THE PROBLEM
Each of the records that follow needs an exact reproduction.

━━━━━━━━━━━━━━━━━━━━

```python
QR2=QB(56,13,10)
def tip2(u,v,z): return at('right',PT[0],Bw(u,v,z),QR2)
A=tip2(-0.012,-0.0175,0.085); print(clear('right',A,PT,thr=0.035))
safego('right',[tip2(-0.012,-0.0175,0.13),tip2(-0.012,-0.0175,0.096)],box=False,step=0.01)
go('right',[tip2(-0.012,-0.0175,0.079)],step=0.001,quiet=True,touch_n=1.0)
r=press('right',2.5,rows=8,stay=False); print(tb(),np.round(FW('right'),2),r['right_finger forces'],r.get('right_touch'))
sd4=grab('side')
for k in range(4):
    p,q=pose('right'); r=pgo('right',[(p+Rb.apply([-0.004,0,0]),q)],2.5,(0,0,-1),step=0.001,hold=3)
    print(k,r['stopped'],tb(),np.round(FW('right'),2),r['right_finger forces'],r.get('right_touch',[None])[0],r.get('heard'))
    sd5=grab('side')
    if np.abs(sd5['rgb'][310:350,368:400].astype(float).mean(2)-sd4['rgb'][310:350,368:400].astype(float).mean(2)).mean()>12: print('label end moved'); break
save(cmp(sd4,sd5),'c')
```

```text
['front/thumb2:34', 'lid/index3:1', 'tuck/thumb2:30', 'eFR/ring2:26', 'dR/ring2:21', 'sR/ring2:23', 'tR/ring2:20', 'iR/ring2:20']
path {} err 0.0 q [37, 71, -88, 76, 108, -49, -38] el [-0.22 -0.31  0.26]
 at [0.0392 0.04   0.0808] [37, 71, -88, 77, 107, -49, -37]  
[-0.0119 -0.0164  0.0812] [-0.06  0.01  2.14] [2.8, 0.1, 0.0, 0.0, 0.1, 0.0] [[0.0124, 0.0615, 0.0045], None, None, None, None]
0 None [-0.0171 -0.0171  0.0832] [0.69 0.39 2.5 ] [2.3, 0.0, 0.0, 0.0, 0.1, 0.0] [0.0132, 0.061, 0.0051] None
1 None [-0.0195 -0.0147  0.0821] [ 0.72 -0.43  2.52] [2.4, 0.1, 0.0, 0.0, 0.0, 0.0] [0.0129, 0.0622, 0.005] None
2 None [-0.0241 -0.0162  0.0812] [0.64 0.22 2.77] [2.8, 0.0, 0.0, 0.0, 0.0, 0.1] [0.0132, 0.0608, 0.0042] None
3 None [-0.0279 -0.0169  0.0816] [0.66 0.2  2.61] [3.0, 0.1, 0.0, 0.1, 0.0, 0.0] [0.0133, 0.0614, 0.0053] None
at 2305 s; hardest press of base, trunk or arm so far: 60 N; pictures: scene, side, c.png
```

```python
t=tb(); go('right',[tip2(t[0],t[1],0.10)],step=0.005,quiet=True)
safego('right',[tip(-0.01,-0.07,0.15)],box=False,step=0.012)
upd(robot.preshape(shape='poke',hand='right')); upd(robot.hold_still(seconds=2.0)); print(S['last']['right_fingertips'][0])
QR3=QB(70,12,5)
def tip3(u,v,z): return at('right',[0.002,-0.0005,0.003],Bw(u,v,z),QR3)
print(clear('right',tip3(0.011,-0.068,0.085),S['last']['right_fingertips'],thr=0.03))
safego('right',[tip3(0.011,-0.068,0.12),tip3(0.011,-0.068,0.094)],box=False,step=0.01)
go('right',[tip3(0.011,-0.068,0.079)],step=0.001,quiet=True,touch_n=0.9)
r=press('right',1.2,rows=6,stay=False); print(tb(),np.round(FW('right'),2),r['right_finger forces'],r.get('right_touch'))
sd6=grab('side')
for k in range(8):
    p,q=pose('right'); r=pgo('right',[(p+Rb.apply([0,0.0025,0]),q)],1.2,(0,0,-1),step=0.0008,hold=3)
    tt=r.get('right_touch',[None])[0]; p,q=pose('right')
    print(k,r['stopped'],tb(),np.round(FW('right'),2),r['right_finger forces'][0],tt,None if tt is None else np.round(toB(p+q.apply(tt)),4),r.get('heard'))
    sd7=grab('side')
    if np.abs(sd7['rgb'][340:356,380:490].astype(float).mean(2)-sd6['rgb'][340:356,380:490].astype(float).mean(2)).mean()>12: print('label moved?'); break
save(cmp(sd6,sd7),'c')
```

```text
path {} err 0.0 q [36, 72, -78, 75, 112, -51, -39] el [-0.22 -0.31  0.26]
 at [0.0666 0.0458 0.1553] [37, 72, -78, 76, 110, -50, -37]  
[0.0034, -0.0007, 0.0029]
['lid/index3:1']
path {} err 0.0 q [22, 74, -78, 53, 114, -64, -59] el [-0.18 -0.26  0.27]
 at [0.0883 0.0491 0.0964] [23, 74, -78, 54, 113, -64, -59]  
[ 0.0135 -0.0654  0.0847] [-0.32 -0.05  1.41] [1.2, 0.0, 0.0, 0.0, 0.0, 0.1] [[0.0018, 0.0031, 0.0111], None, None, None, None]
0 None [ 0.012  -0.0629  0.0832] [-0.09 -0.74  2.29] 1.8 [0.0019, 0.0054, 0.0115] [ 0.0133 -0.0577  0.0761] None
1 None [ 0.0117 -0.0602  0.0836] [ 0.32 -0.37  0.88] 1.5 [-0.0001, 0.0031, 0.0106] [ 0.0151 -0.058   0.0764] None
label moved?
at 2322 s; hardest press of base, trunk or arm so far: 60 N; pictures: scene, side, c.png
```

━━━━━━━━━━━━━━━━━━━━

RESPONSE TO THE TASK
```python
QR2=QB(56,13,10)
def tip2(u,v,z): return at('right',PT[0],Bw(u,v,z),QR2)
A=tip2(-0.012,-0.0175,0.085); print(clear('right',A,PT,thr=0.035))
safego('right',[tip2(-0.012,-0.0175,0.13),tip2(-0.012,-0.0175,0.096)],box=False,step=0.01)
go('right',[tip2(-0.012,-0.0175,0.079)],step=0.001,quiet=True,touch_n=1.0)
r=press('right',2.5,rows=8,stay=False); print(tb(),np.round(FW('right'),2),r['right_finger forces'],r.get('right_touch'))
sd4=grab('side')
for k in range(4):
    p,q=pose('right'); r=pgo('right',[(p+Rb.apply([-0.004,0,0]),q)],2.5,(0,0,-1),step=0.001,hold=3)
    print(k,r['stopped'],tb(),np.round(FW('right'),2),r['right_finger forces'],r.get('right_touch',[None])[0],r.get('heard'))
    sd5=grab('side')
    if np.abs(sd5['rgb'][310:350,368:400].astype(float).mean(2)-sd4['rgb'][310:350,368:400].astype(float).mean(2)).mean()>12: print('label end moved'); break
save(cmp(sd4,sd5),'c')
```

```text
['front/thumb2:34', 'lid/index3:1', 'tuck/thumb2:30', 'eFR/ring2:26', 'dR/ring2:21', 'sR/ring2:23', 'tR/ring2:20', 'iR/ring2:20']
path {} err 0.0 q [37, 71, -88, 76, 108, -49, -38] el [-0.22 -0.31  0.26]
 at [0.0392 0.04   0.0808] [37, 71, -88, 77, 107, -49, -37]  
[-0.0119 -0.0164  0.0812] [-0.06  0.01  2.14] [2.8, 0.1, 0.0, 0.0, 0.1, 0.0] [[0.0124, 0.0615, 0.0045], None, None, None, None]
0 None [-0.0171 -0.0171  0.0832] [0.69 0.39 2.5 ] [2.3, 0.0, 0.0, 0.0, 0.1, 0.0] [0.0132, 0.061, 0.0051] None
1 None [-0.0195 -0.0147  0.0821] [ 0.72 -0.43  2.52] [2.4, 0.1, 0.0, 0.0, 0.0, 0.0] [0.0129, 0.0622, 0.005] None
2 None [-0.0241 -0.0162  0.0812] [0.64 0.22 2.77] [2.8, 0.0, 0.0, 0.0, 0.0, 0.1] [0.0132, 0.0608, 0.0042] None
3 None [-0.0279 -0.0169  0.0816] [0.66 0.2  2.61] [3.0, 0.1, 0.0, 0.1, 0.0, 0.0] [0.0133, 0.0614, 0.0053] None
at 2305 s; hardest press of base, trunk or arm so far: 60 N; pictures: scene, side, c.png
```

```python
t=tb(); go('right',[tip2(t[0],t[1],0.10)],step=0.005,quiet=True)
safego('right',[tip(-0.01,-0.07,0.15)],box=False,step=0.012)
upd(robot.preshape(shape='poke',hand='right')); upd(robot.hold_still(seconds=2.0)); print(S['last']['right_fingertips'][0])
QR3=QB(70,12,5)
def tip3(u,v,z): return at('right',[0.002,-0.0005,0.003],Bw(u,v,z),QR3)
print(clear('right',tip3(0.011,-0.068,0.085),S['last']['right_fingertips'],thr=0.03))
safego('right',[tip3(0.011,-0.068,0.12),tip3(0.011,-0.068,0.094)],box=False,step=0.01)
go('right',[tip3(0.011,-0.068,0.079)],step=0.001,quiet=True,touch_n=0.9)
r=press('right',1.2,rows=6,stay=False); print(tb(),np.round(FW('right'),2),r['right_finger forces'],r.get('right_touch'))
sd6=grab('side')
for k in range(8):
    p,q=pose('right'); r=pgo('right',[(p+Rb.apply([0,0.0025,0]),q)],1.2,(0,0,-1),step=0.0008,hold=3)
    tt=r.get('right_touch',[None])[0]; p,q=pose('right')
    print(k,r['stopped'],tb(),np.round(FW('right'),2),r['right_finger forces'][0],tt,None if tt is None else np.round(toB(p+q.apply(tt)),4),r.get('heard'))
    sd7=grab('side')
    if np.abs(sd7['rgb'][340:356,380:490].astype(float).mean(2)-sd6['rgb'][340:356,380:490].astype(float).mean(2)).mean()>12: print('label moved?'); break
save(cmp(sd6,sd7),'c')
```

```text
path {} err 0.0 q [36, 72, -78, 75, 112, -51, -39] el [-0.22 -0.31  0.26]
 at [0.0666 0.0458 0.1553] [37, 72, -78, 76, 110, -50, -37]  
[0.0034, -0.0007, 0.0029]
['lid/index3:1']
path {} err 0.0 q [22, 74, -78, 53, 114, -64, -59] el [-0.18 -0.26  0.27]
 at [0.0883 0.0491 0.0964] [23, 74, -78, 54, 113, -64, -59]  
[ 0.0135 -0.0654  0.0847] [-0.32 -0.05  1.41] [1.2, 0.0, 0.0, 0.0, 0.0, 0.1] [[0.0018, 0.0031, 0.0111], None, None, None, None]
0 None [ 0.012  -0.0629  0.0832] [-0.09 -0.74  2.29] 1.8 [0.0019, 0.0054, 0.0115] [ 0.0133 -0.0577  0.0761] None
1 None [ 0.0117 -0.0602  0.0836] [ 0.32 -0.37  0.88] 1.5 [-0.0001, 0.0031, 0.0106] [ 0.0151 -0.058   0.0764] None
label moved?
at 2322 s; hardest press of base, trunk or arm so far: 60 N; pictures: scene, side, c.png
```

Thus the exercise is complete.